The Nike swoosh is one of the most recognizable trademarks in the world, but when labor and global activists during the 1990s looked at Nike, all they saw was a target. They accused Nike of manufacturing its fashionable -- and expensive -- footwear in Third World sweatshops and decided to pressure and embarrass Nike into making changes.
That's one of the great things about America. People who feel strongly about such issues are free to say so. They're free to picket outside Nike's headquarters carrying signs that accuse the company of outrageous behavior. And Nike is free to defend itself. At least it should be.
Nike countered with press releases and letters to the editor and to key customers in university athletic departments. It commissioned a report by former U.N. ambassador Andrew Young, who found that Nike was not mistreating its workers.
One-way street
Fair enough, most would say. But the activists cried foul and they found a California law that tilted the scale in their favor. For its efforts to protect its good name, Nike was accused by activist Marc Kasky of violating California's laws that prohibit false or misleading advertising.
As far as Kasky was concerned, the First Amendment protected him and other detractors of Nike when they accused the company of misdeeds, but not Nike. Two lower courts threw the case out, but Kasky finally found a sympathetic ear in the California Supreme Court. It ordered a trial in the case.
Nike appealed that ruling to the Supreme Court of the United States, which should have taken the time and shown the courage to defend the First Amendment. Instead, in a one sentence order, the Supreme Court sent the case back to California, where Nike will have to go through the time and expense of defending itself at trial.
Then there will be the inevitable appeals, most likely back to the Supreme Court of the United States, regardless of which way the lower courts rule. Years and hundreds of thousands of dollars in legal fees from now, the Supreme Court will have to once again face the question: In the market place of ideas, should a company be virtually powerless to defend itself?
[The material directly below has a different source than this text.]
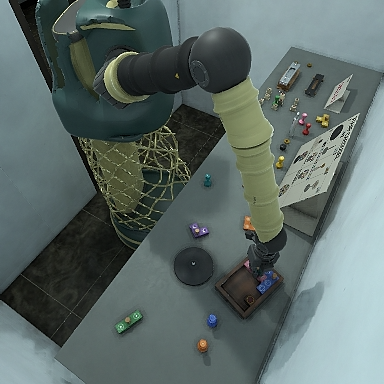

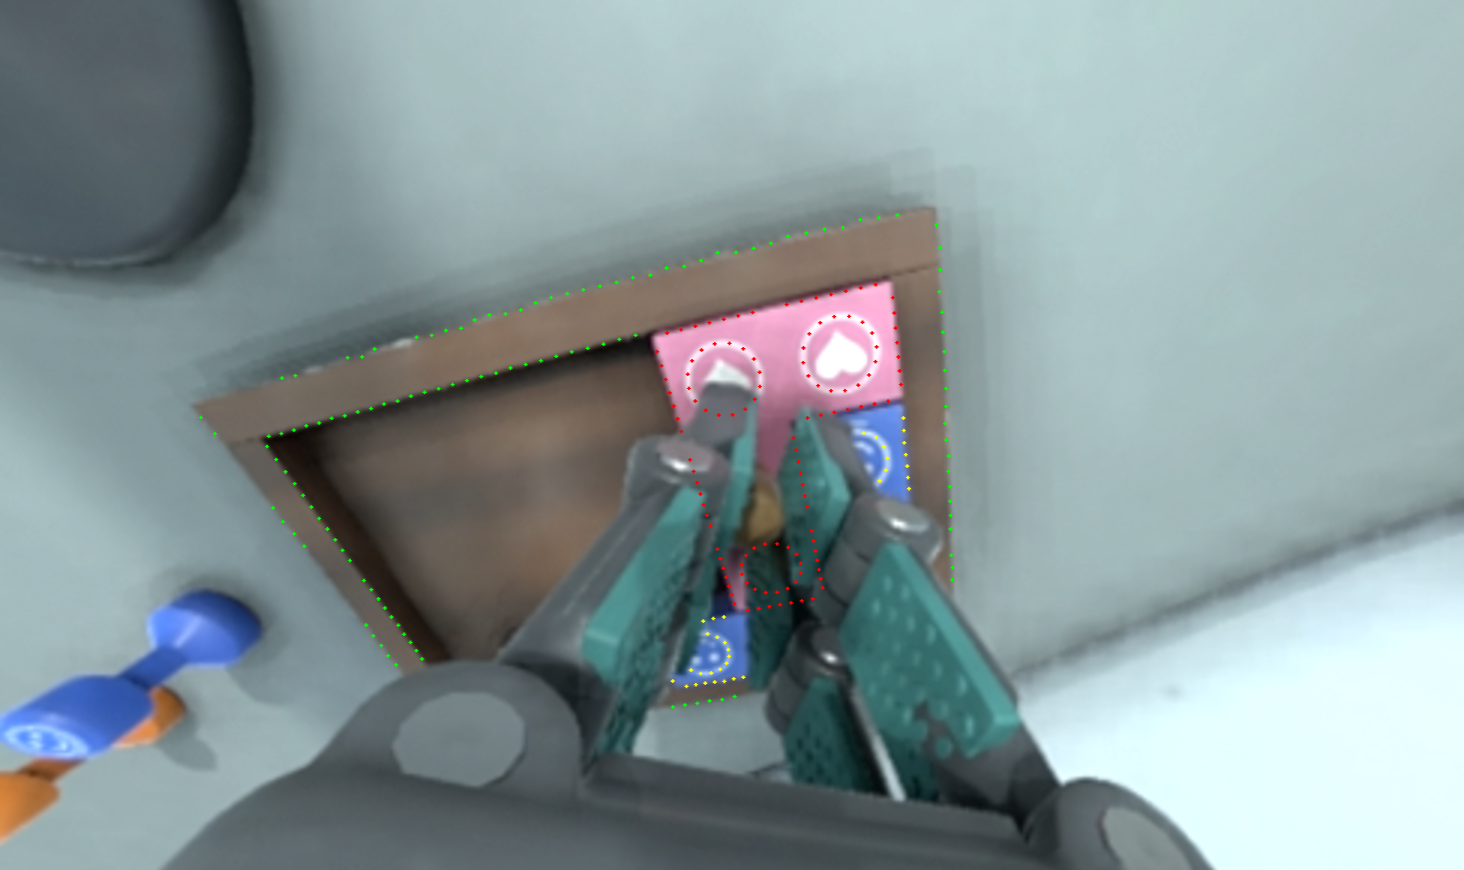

And in the meantime, other companies facing other attackers -- especially in California -- will muzzle themselves for fear of saying something in their defense that will allow their detractors to sue them for false advertising.
Minority view
In dissent, Justice Stephen Breyer, joined by Sandra Day O'Connor, observed that "the questions presented directly concern the freedom of Americans to speak about public matters in public debate, no jurisdictional rule prevents us from deciding those questions now, and delay itself may inhibit the exercise of constitutionally protected rights of free speech without making the issue significantly easier to decide later on."
None of the conservative judges in the court were willing to acknowledge this obvious fact, which is troublesome. Where, we wonder, in the First Amendment, which guarantees freedom of speech and the press (as well as freedom of religion, assembly and the right to petition the government for redress of grievances), is there an exception that allows the state of California to muzzle Nike?
Nike was not making false claims about the quality or performance of its shoes or apparel, which would arguably amount to a kind of fraud that can be dealt with under false advertising laws.
It was entering into a public debate on issues of importance, issues that in this case were raised by its detractors. The California Supreme Court's reading allows special interest groups and their spokesmen, who may or may not have the purest of motives, to take pot shots at Nike or any other commercial entity they choose. But Nike and similar targets aren't even able to shield themselves, much less shoot back for fear of landing in court..
That's not the American way, and the issue is important enough that the Supreme Court should have addressed it without unnecessary delay.